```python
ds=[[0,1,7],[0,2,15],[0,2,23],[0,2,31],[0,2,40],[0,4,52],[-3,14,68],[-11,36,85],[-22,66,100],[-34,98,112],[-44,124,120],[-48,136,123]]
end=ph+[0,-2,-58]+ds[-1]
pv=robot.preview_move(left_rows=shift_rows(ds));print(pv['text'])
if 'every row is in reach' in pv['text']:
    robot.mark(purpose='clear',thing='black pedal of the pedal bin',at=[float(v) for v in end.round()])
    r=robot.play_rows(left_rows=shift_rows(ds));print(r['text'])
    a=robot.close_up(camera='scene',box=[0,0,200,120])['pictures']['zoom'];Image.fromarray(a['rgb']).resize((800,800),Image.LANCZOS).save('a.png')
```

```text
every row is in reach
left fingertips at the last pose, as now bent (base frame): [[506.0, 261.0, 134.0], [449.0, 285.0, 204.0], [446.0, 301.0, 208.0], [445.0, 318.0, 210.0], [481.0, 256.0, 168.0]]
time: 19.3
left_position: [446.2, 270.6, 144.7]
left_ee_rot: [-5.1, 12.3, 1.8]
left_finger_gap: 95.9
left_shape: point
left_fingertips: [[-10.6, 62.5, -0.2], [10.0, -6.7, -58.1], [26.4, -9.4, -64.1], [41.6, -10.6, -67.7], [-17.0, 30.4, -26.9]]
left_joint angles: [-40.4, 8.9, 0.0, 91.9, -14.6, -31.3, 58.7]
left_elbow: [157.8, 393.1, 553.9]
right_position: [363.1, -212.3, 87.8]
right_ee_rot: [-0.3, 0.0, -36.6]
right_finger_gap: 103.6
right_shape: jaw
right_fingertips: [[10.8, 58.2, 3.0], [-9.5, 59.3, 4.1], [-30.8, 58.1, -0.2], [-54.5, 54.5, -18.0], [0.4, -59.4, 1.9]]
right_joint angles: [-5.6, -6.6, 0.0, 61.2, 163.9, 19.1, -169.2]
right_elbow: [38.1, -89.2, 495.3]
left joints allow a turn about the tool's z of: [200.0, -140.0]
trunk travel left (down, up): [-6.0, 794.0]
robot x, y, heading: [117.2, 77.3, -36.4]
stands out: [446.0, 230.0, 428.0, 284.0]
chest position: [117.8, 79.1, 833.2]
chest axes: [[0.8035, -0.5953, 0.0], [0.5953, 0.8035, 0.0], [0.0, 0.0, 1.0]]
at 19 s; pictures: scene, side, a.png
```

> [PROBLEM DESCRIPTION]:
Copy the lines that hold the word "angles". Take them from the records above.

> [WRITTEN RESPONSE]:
left_joint angles: [-40.4, 8.9, 0.0, 91.9, -14.6, -31.3, 58.7]
right_joint angles: [-5.6, -6.6, 0.0, 61.2, 163.9, 19.1, -169.2]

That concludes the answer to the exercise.